La "Ferrari" d'Alstom enfin sur les bons rails
Par Olivier Cognasse - Publié le
NTV, l'opérateur privé italien va inaugurer le 13 décembre prochain sa première rame AGV avant la commercialisation en début d'année. Alstom compte sur cette vitrine pour vendre son dernier train à grande vitesse. A quelques jours de cette inauguration officielle, L'Usine Nouvelle s'est rendue sur le site d'assemblage en Italie.
L'usine piémontaise de Savigliano rappelle une autre époque de l'industrie. Ce site italien, devenu Alstom Transport en 2000, est totalement inséré dans la ville. Une église et des immeubles d'habitations sont aux portes d'une unité de production de 1 100 salariés. A l'intérieur, trône le fameux AGV Italo aux couleurs Ferrari. Et plus précisément, le rouge d'origine…
Sur les 25 rames (plus 10 en option) commandées par l'opérateur privé italien Nuovo Trasporto Viaggiatori (NTV), huit sont fabriquées dans cette usine. Les dix-sept autres sont produites dans l'usine d'Aytré (Charente-Maritime). Un contrat d'1,5 milliard d'euros pour l'achat des rames et la maintenance durant trente ans, une condition déterminante dans le choix d'Alstom.
NTV est le premier opérateur privé sur la grande vitesse en Italie. Cette entreprise fondée entre autres par Luca di Montezemolo, le patron de Ferrari, est détenue à 20 % par la SNCF. Cette compagnie veut se démarquer de Trenitalia, avec la qualité de son service : satellite, UMTS, WiFi, repas de qualité, télévision en direct,…
Giuseppe Sciarrone, le directeur général de NTV, tempère les comparaisons avec la voiture de luxe. "Italo n'a rien à voir avec une Ferrari. C'est un train pour tout le monde."

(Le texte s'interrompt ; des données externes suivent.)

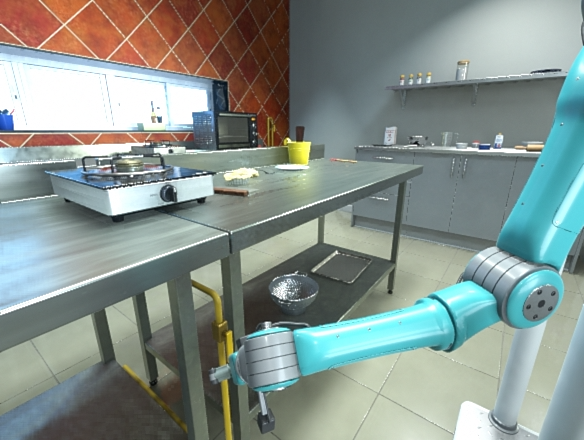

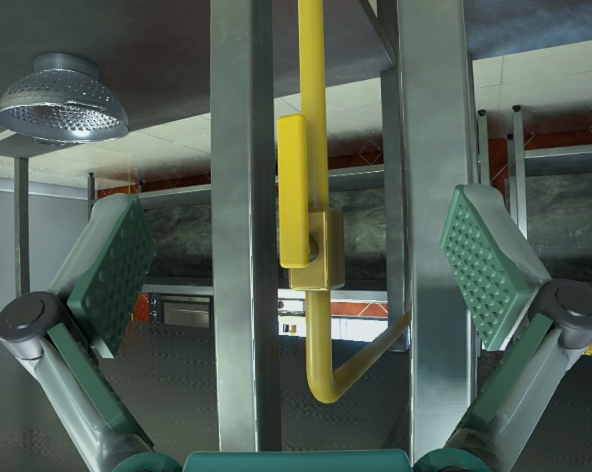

Si NTV inaugure sa première rame le 13 décembre prochain, le lancement commercial aura lieu début 2012. Les autres rames seront livrées entre janvier et septembre prochain pour circuler sur deux lignes : de Turin à Salerne et de Rome à Venise.
Alstom mise beaucoup sur cette vitrine pour vendre ce train à très grande vitesse qui n'a pas encore trouvé d'autres acheteurs. Henri Poupart-Lafarge, le président d'Alstom Transport vise la Russie et le Brésil à défaut de la France.

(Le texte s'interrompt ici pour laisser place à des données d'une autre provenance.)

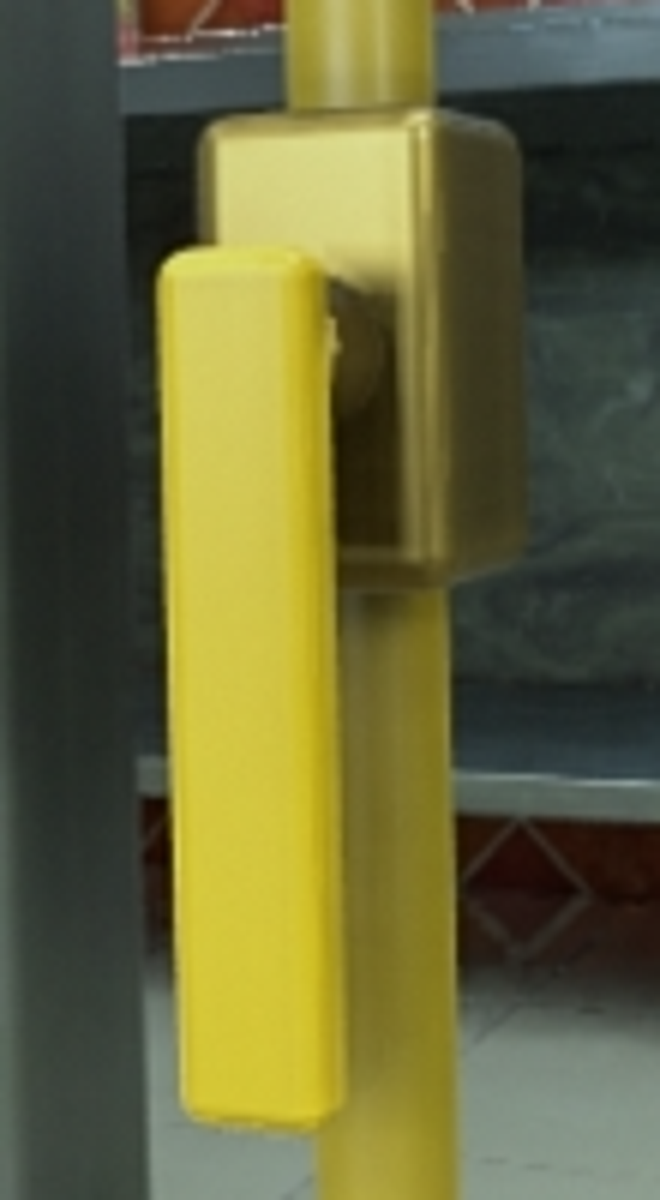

La SNCF veut des rames Duplex si elle passe de nouvelles commandes. D'où l'AGV 2. Alstom Transport ne nie pas ce projet. Son nouveau président reconnait que l'entreprise "réfléchit et étudie l'intérêt ou non de développer un train de deux étages avec une motorisation répartie."
L'usine de Savigliano produit les fameux Pendolino, héritage des années Fiat. Présents dans une douzaine de pays, ils n'ont pas encore trouvé preneur sur le marché français. La SNCF semble allergique à cette technologie qui permet de faire circuler les trains sur des lignes classiques à une vitesse nettement supérieure dans les courbes (+ 20 à + 30 %). Ce n'est pas le cas de l'opérateur britannique Virgin Trains qui va recevoir sa 56ème rame. Pour les dirigeants d'Alstom, c'est "avant tout un choix politique de développement". Son nouveau président, Henri Poupart-Lafarge précise qu'il y "a actuellement des débats économiques en France sur ce sujet". L'état des finances ne permettra en effet pas de développer toutes les lignes à très grande vitesse prévues ou souhaitées. Un Paris-Le Havre en Pendolino a déjà été évoqué par certains élus. Et pourquoi ne pas remplacer les Corail à bout de souffle par un tel matériel.

Devant l'AGV Italo et le Pendolino de Virgin Trains, de gauche à droite : Giuseppe Sciarrone le directeur général de NTV, Henri Poupart-Lafarge, le président d'Alstom Transport et Tony Collins, le directeur exécutif de Virgin Trains.